LB Sues After State Blocks Its Sales Tax Increase
The state has refused to recognize a sales tax increase that Long Beach says should have gone into effect this week, a decision that could cost the city $60 million over the next two years.
Instead of paying 10.75% in taxes on every purchase, shoppers and diners in Long Beach are currently paying 10.50%.
In response, Long Beach has sued, asking a judge to force the California Department of Tax and Fee Administration to start charging the higher rate and remitting the proceeds to the city.
The fight centers not around the increase itself, but when voters wanted it to begin amid a complicated web of overlapping city and county sales taxes.
In past years, Long Beach voters agreed to max out the city’s sales tax rate – raising it to the state-set cap of 10.25%.
Part of that money, however, was going to Los Angeles County – not Long Beach – under a temporary countywide sales tax called Measure H that charged 0.25% to fund homeless services.
Once Measure H expired in October 2027, there would be room to raise Long Beach’s city sales taxes another 0.25%, and in 2020, voters agreed to do just that to help fund public safety and infrastructure projects under Long Beach Measure A. Then – unexpectedly – that timeline was upended.
Last year, LA County voters ended Measure H early and replaced it with a new 0.5% countywide sales tax to fund homeless services that started being collected today. Importantly, the state legislature took the unusual step of specifically exempting this new tax from the state-set cap. This meant there was suddenly room for Long Beach Measure A’s 0.25% increase to take effect two years earlier than originally contemplated.

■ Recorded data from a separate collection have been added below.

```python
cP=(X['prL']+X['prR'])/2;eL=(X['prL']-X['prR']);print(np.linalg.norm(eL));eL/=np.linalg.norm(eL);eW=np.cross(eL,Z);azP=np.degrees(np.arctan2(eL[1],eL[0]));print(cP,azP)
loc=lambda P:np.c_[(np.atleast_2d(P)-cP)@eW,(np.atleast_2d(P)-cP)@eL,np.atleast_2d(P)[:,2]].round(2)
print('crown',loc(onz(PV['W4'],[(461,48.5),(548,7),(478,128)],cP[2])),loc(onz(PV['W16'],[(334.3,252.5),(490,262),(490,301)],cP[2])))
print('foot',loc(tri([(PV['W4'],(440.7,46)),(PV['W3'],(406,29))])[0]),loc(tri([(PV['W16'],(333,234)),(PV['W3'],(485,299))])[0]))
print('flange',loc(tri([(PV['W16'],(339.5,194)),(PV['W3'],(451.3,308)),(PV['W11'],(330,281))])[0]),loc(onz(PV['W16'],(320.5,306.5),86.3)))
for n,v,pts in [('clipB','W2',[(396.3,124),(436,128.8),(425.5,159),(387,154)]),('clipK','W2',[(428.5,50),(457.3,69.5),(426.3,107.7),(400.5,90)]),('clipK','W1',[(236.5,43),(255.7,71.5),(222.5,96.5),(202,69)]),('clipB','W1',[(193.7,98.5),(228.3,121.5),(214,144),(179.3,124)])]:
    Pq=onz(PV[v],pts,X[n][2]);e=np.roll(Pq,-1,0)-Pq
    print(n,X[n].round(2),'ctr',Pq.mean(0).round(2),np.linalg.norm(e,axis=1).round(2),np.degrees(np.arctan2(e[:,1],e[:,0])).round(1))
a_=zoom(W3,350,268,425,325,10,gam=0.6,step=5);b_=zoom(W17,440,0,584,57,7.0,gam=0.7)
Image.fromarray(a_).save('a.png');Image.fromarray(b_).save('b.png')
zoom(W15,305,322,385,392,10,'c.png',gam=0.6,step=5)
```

At a December meeting, Long Beach’s elected officials – including the city attorney, city manager, mayor and City Council members – said voters clearly meant for the tax increase to take effect as soon as possible.
In a 6-0 vote, the council amended the ordinance that codified Long Beach Measure A to remove the October 2027 date, a move they believed would allow the state to begin collecting the tax on April 1.
But the state refused on Dec. 24, saying it would violate the California Constitution, which requires voters to approve local tax increases.
The “plain language of the ordinance” that codified Long Beach voters’ decision pegged the tax increase to a specific date: Oct. 1, 2027, Andrew Miller, with the California Department of Tax and Fee Administration told city officials in an email.
Therefore, he wrote, the state would not yet begin collecting the tax.
In response, Long Beach sued on March 21, arguing voters intended to raise Long Beach Measure A to its full rate upon the conclusion of County Measure H, adding that voter materials in March 2020 sample ballot books back up this logic.
“The only reasonable and consistent interpretation of Measure A, as approved by the voters of Long Beach, is that when Measure H sunsets, the Measure A tax reverts to” its full amount, the lawsuit reads.
The two sides have a court date scheduled for May 15. If a judge refuses to overrule the state, the decision would deal a serious financial blow to Long Beach at a time when the city faces consecutive budget constraints, including an expected $19.8 million deficit in the upcoming fiscal year. Delaying the increase until October 2027 would mean Long Beach could lose out on a combined $60 million in sales taxes, according to the city.
“Millions of dollars in revenue for the city that fund essential government services to preserve the health and safety of the Long Beach community depend on the resolution of this question,” wrote attorney Benjamin Fay, whose firm filed the suit on the city’s behalf, in a Dec. 27 email to the state tax department.
This is not the first legal fight over Long Beach’s sales tax rate. In February, the Long Beach Reform Coalition, a local residents watchdog group, sued the city on similar grounds to the state’s argument, saying that the tax change was illegal because voters had not approved the increase going into effect before 2027.
This comes as consumers in Los Angeles County on Tuesday began paying the new countywide tax to fund homeless services – approved by 58% of L.A. County voters in November – which amounts to an additional quarter-penny in sales tax on each dollar of goods purchased.
At the average cost of $5 a month to families, the money is expected to generate more than $1 billion annually, doubling the available funds for homeless services and affordable housing production countywide.
Long Beach, as a result, has a combined sales tax rate of 10.50%, the same as 38 other cities in California.
Nine other cities approved their own sales tax rate in combination with county Measure A, with the cities of Lancaster and Palmdale now collecting an 11.25% tax rate.